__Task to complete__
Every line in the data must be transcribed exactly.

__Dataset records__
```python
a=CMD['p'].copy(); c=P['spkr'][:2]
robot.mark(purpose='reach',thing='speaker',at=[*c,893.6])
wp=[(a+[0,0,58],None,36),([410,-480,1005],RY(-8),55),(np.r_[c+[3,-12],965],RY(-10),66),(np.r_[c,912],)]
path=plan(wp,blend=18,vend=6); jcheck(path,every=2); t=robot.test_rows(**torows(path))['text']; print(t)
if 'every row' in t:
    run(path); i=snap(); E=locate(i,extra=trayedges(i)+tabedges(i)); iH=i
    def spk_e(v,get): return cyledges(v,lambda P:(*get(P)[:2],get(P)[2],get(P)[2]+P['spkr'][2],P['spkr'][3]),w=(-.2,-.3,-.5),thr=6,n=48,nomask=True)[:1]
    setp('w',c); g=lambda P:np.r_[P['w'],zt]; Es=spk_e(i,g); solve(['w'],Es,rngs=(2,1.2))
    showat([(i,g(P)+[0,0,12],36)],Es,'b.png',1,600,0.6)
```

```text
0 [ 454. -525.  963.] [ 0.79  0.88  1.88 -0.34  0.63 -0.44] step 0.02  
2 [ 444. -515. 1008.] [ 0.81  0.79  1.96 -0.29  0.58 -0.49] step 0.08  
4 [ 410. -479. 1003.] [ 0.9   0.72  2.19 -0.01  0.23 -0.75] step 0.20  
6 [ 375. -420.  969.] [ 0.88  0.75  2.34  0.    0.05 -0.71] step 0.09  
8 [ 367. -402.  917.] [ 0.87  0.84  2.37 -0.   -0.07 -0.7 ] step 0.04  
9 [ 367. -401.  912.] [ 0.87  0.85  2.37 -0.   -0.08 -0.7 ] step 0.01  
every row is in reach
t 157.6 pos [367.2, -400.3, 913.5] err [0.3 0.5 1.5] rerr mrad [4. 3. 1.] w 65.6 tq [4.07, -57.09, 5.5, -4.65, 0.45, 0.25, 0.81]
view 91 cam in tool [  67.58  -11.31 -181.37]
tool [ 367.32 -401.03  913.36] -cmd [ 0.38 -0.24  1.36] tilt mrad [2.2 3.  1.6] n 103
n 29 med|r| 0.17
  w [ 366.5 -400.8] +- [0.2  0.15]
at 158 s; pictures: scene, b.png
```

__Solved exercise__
```python
a=CMD['p'].copy(); c=P['spkr'][:2]
robot.mark(purpose='reach',thing='speaker',at=[*c,893.6])
wp=[(a+[0,0,58],None,36),([410,-480,1005],RY(-8),55),(np.r_[c+[3,-12],965],RY(-10),66),(np.r_[c,912],)]
path=plan(wp,blend=18,vend=6); jcheck(path,every=2); t=robot.test_rows(**torows(path))['text']; print(t)
if 'every row' in t:
    run(path); i=snap(); E=locate(i,extra=trayedges(i)+tabedges(i)); iH=i
    def spk_e(v,get): return cyledges(v,lambda P:(*get(P)[:2],get(P)[2],get(P)[2]+P['spkr'][2],P['spkr'][3]),w=(-.2,-.3,-.5),thr=6,n=48,nomask=True)[:1]
    setp('w',c); g=lambda P:np.r_[P['w'],zt]; Es=spk_e(i,g); solve(['w'],Es,rngs=(2,1.2))
    showat([(i,g(P)+[0,0,12],36)],Es,'b.png',1,600,0.6)
```

```text
0 [ 454. -525.  963.] [ 0.79  0.88  1.88 -0.34  0.63 -0.44] step 0.02  
2 [ 444. -515. 1008.] [ 0.81  0.79  1.96 -0.29  0.58 -0.49] step 0.08  
4 [ 410. -479. 1003.] [ 0.9   0.72  2.19 -0.01  0.23 -0.75] step 0.20  
6 [ 375. -420.  969.] [ 0.88  0.75  2.34  0.    0.05 -0.71] step 0.09  
8 [ 367. -402.  917.] [ 0.87  0.84  2.37 -0.   -0.07 -0.7 ] step 0.04  
9 [ 367. -401.  912.] [ 0.87  0.85  2.37 -0.   -0.08 -0.7 ] step 0.01  
every row is in reach
t 157.6 pos [367.2, -400.3, 913.5] err [0.3 0.5 1.5] rerr mrad [4. 3. 1.] w 65.6 tq [4.07, -57.09, 5.5, -4.65, 0.45, 0.25, 0.81]
view 91 cam in tool [  67.58  -11.31 -181.37]
tool [ 367.32 -401.03  913.36] -cmd [ 0.38 -0.24  1.36] tilt mrad [2.2 3.  1.6] n 103
n 29 med|r| 0.17
  w [ 366.5 -400.8] +- [0.2  0.15]
at 158 s; pictures: scene, b.png
```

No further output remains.